Zoals eerder gezegd is de huurbescherming zoals bedoeld in artikel 232 e.v. van boek 7 BW en de huurprijsbescherming uit de Uitvoeringswet huurprijzen woonruimte niet van toepassing op woonschepen en ligplaatsen. Evenmin vallen woonschepen en ligplaatsen onder het bereik van de Woningwet (inclusief bouwregelgeving) en de Huursubsidiewet. Dit heeft te maken met de grote diversiteit aan woonschepen en ligplaatsen die het nagenoeg onmogelijk maakt deze onder eenduidige regelgeving te brengen.
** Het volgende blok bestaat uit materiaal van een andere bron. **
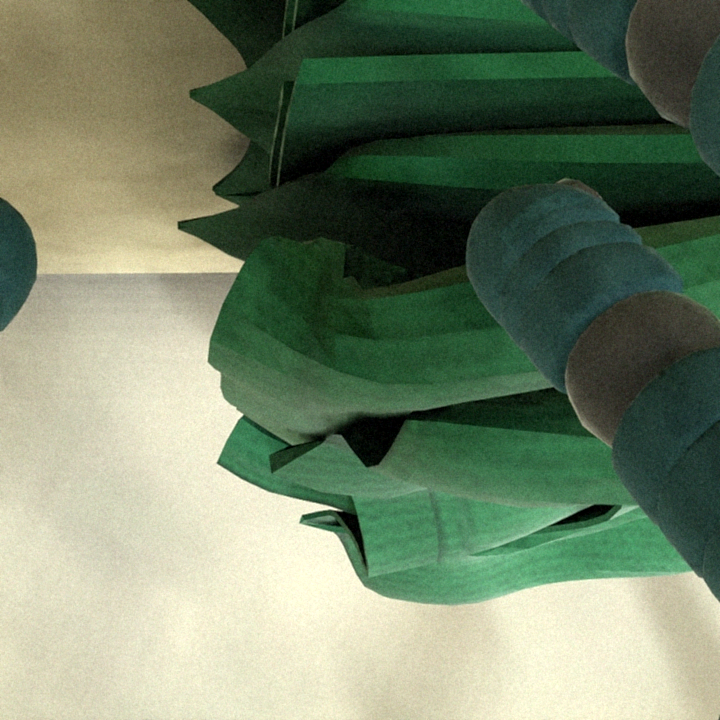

Ook bij de herziening van de huurwetgeving is er daarom niet voor gekozen het huurrecht voor woonruimte van toepassing te verklaren op (ligplaatsen voor) woonschepen.

Alleen in de Huisvestingswet is ten aanzien van woonschepen en ligplaatsen opgenomen (art. 88) dat gemeenten geen regels dienen te stellen die leiden tot een algeheel verbod van het in gebruik nemen of geven van een woonschip op een ligplaats. Daarnaast biedt de Huisvestingswet een basis voor de verdeling van ligplaatsen, die in deze wet mede onder woonruimte worden begrepen (art. 5 jo. art. 1 3e lid Hvw.)

Kwesties met betrekking tot woonschepen en ligplaatsen zijn dan ook primair een gemeentelijke aangelegenheid. De gemeenteraad is op grond van haar autonome bevoegdheid in principe vrij regels te stellen ten aanzien van woonschepen en ligplaatsen. Ik verwijs in dit kader naar de door de VNG opgestelde modelwoonschepenverordening, bij het opstellen waarvan onder andere de Landelijke Woonboten Organisatie is betrokken en waarin zowel met de belangen van de woonschipbewoners als met die van de gemeente rekening is gehouden. Deze biedt voldoende mogelijkheden voor het bewerkstelligen van een adequate ligplaatsbescherming en kent ook enige voorschriften voor woonschepen.

6

Van delegeren is geen sprake. De gemeenten hebben een primaire taak bij het zorgen voor voldoende huisvesting voor hun ingezetenen en andere aan de gemeente gebondenen. Dit betreft ook woonschipbewoners. Dit wordt nog eens bevestigd in de memorie van toelichting bij het wetsvoorstel tot wijziging van de Huisvestingswet, de Woningwet en enige andere wetten in verband met de integratie van de woonwagen- en woonschepenregelgeving (kamerstukken II 1996/97, 25 333, nr. 3), waarbij de Wet op de Woonwagens en Woonschepen is ingetrokken, en – voorzover dit nog niet het geval was – de regelgeving ten aanzien van ligplaatsen van woonschepen in de reguliere wetgeving is opgenomen. Voor woonschepen behelsde dit wetsvoorstel hoofdzakelijk het opnemen in de Huisvestingswet van bovenstaande bepalingen over (ligplaatsen van) woonschepen.

Het is echter evenals bij reguliere woonruimte de eigenaar van het object (ligplaats of woonschip), in dit geval dus het Hoogheemraadschap, die bepaalt tegen welke prijs hij dit object in gebruik wil geven. Uiteindelijk worden de totale woonkosten van woonbootbewoners bepaald door meerdere factoren (hypotheek, belasting) dan alleen de huur van de ligplaats.